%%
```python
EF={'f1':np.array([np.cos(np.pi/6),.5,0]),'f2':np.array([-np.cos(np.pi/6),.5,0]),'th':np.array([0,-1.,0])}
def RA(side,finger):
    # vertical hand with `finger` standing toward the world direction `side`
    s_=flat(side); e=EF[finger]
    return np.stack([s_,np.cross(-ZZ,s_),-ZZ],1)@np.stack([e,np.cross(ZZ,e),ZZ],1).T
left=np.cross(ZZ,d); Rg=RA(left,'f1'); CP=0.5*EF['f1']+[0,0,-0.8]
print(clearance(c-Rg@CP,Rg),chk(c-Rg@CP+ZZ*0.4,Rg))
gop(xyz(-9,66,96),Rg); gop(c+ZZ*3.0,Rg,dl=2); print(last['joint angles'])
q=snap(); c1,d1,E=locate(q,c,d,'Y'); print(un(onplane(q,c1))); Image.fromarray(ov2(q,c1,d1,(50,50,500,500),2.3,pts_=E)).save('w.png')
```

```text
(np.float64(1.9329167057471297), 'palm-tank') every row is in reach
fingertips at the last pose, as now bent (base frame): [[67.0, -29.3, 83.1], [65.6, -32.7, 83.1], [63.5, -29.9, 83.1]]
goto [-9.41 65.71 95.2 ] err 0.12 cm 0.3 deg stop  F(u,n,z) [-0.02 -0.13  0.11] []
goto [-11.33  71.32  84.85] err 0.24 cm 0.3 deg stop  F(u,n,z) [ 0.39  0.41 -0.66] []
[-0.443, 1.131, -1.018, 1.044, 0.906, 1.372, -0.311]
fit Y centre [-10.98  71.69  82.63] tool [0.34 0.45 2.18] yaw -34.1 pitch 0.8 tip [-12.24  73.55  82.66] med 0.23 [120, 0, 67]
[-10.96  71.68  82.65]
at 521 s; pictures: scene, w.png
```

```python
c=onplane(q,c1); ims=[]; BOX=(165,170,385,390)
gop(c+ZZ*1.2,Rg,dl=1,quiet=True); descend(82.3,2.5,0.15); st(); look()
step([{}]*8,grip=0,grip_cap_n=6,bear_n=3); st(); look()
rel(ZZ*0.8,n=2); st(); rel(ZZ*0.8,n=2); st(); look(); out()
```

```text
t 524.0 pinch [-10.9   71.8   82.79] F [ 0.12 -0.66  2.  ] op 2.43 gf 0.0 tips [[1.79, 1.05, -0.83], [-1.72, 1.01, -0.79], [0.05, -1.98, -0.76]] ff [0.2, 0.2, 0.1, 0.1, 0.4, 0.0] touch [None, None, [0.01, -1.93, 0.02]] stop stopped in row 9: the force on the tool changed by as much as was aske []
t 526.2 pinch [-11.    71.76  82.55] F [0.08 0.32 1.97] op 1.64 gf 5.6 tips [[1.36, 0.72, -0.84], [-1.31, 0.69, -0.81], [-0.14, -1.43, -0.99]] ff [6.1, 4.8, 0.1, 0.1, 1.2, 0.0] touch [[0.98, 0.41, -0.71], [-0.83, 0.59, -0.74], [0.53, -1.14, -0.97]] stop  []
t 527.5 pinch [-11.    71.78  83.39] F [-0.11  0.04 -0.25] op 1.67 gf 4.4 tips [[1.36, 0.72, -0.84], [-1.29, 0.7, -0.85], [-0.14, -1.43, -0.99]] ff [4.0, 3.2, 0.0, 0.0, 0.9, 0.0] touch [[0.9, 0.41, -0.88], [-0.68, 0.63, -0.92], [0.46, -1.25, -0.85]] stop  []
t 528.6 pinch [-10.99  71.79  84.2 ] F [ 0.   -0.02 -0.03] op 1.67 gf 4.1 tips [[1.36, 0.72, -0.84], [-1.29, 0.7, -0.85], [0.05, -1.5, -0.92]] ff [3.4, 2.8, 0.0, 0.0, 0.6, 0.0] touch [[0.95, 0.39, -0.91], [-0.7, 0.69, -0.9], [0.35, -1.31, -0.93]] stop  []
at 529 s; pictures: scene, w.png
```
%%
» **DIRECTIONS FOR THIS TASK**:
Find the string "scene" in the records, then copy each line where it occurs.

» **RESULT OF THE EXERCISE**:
at 521 s; pictures: scene, w.png
at 529 s; pictures: scene, w.png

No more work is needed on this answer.